1. l'entrée en Suisse,

2. une autorisation à laquelle ni le droit fédéral ni le droit international ne donnent droit,

3. l'admission provisoire,

4. l'expulsion fondée sur l'art. 121, al. 2, de la Constitution ou le renvoi,

5. les dérogations aux conditions d'admission,

6. la prolongation d'une autorisation frontalière, le déplacement de la résidence dans un autre canton, le changement d'emploi du titulaire d'une autorisation frontalière et la délivrance de documents de voyage aux étrangers sans pièces de légitimation ;

d. les décisions en matière d'asile qui ont été rendues :

1. par le Tribunal administratif fédéral,

2. par une autorité cantonale précédente et dont l'objet porte sur une autorisation à laquelle ni le droit fédéral ni le droit international ne donnent droit ;

...

Art. 89 Qualité pour recourir

1 A qualité pour former un recours en matière de droit public quiconque :

a. a pris part à la procédure devant l'autorité précédente ou a été privé de la possibilité de le faire ;

b. est particulièrement atteint par la décision ou l'acte normatif attaqué, et

c. a un intérêt digne de protection à son annulation ou à sa modification.

...

Art. 95 Droit suisse

Le recours peut être formé pour violation :

a. du droit fédéral ;

b. du droit international ;

c. de droits constitutionnels cantonaux ;

d. de dispositions cantonales sur le droit de vote des citoyens ainsi que sur les élections et votations populaires ;

e. du droit intercantonal.

Art. 100 Recours contre une décision

1 Le recours contre une décision doit être déposé devant le Tribunal fédéral dans les 30 jours qui suivent la notification de l'expédition complète.
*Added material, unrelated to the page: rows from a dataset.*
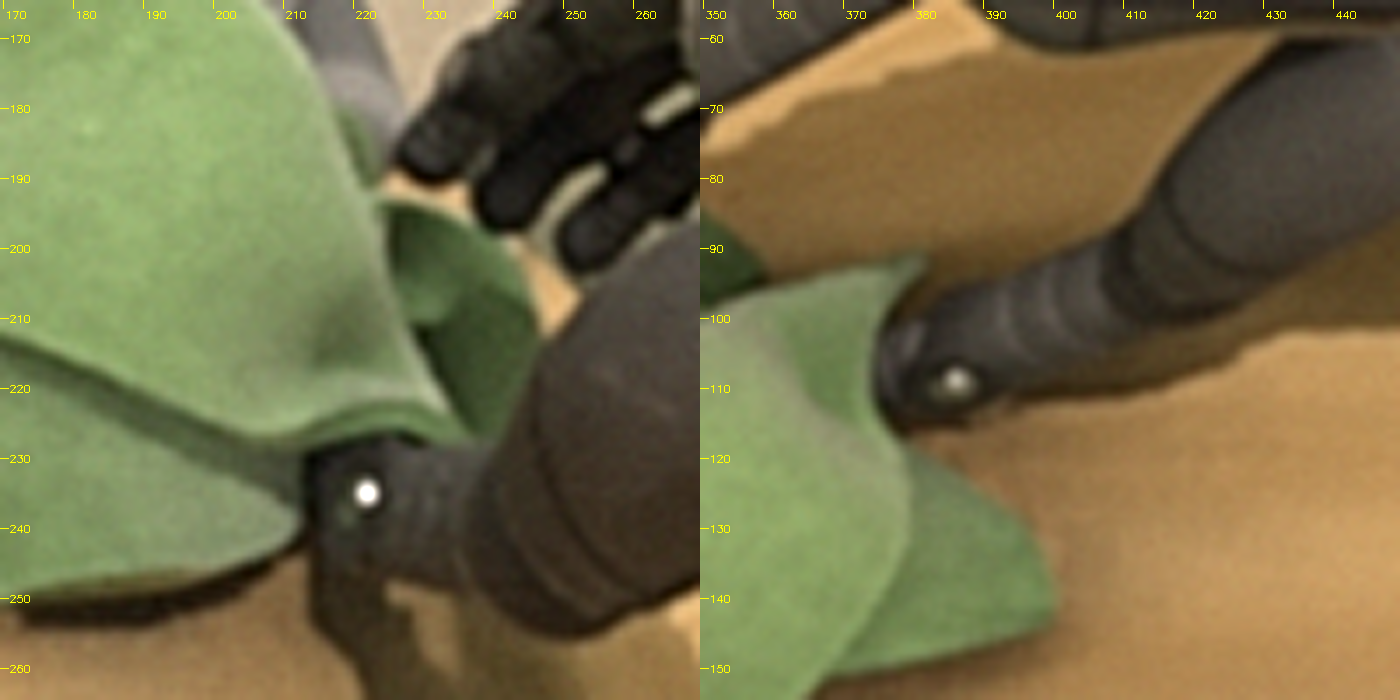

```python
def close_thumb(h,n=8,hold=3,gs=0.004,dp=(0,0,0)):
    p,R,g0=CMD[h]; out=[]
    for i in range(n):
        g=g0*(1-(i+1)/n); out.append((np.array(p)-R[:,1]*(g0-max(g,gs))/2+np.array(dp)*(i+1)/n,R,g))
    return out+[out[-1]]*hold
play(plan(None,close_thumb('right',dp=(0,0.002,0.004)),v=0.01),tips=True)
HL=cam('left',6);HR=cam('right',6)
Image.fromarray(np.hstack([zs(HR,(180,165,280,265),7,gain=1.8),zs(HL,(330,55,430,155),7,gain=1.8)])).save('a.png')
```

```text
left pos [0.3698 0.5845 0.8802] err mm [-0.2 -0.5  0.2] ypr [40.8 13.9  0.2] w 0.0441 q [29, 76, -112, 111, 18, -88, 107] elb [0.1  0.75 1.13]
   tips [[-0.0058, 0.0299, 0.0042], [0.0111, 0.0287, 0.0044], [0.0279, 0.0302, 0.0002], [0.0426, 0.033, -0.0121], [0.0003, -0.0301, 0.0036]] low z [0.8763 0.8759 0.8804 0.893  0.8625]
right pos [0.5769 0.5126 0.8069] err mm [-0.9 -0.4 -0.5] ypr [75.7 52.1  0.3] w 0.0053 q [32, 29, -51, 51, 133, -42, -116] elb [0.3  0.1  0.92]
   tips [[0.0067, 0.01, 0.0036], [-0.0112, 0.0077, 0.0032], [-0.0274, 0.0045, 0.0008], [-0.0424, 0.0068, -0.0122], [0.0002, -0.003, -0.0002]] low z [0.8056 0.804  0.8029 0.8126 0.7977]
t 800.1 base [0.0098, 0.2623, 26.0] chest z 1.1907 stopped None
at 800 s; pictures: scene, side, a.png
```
______________________________________________

Art. 113 Principe

Le Tribunal fédéral connaît des recours constitutionnels contre les décisions des autorités cantonales de dernière instance qui ne peuvent faire l'objet d'aucun recours selon les art. 72 à 89.

Art. 115 Qualité pour recourir

A qualité pour former un recours constitutionnel quiconque :

a. a pris part à la procédure devant l'autorité précédente ou a été privé de la possibilité de le faire et

b. a un intérêt juridique à l'annulation ou à la modification de la décision attaquée.

Art. 116 Motifs de recours

Le recours constitutionnel peut être formé pour violation des droits constitutionnels.

Art. 100 Recours contre une décision

1 Le recours contre une décision doit être déposé devant le Tribunal fédéral dans les 30 jours qui suivent la notification de l'expédition complète.

___________________________________________

 

Recours ordinaire simultané (art. 119 LTF)

1 Si une partie forme contre une décision un recours ordinaire et un recours constitutionnel, elle doit déposer les deux recours dans un seul mémoire.

2 Le Tribunal fédéral statue sur les deux recours dans la même procédure.

3 Il examine les griefs invoqués selon les dispositions applicables au type de recours concerné.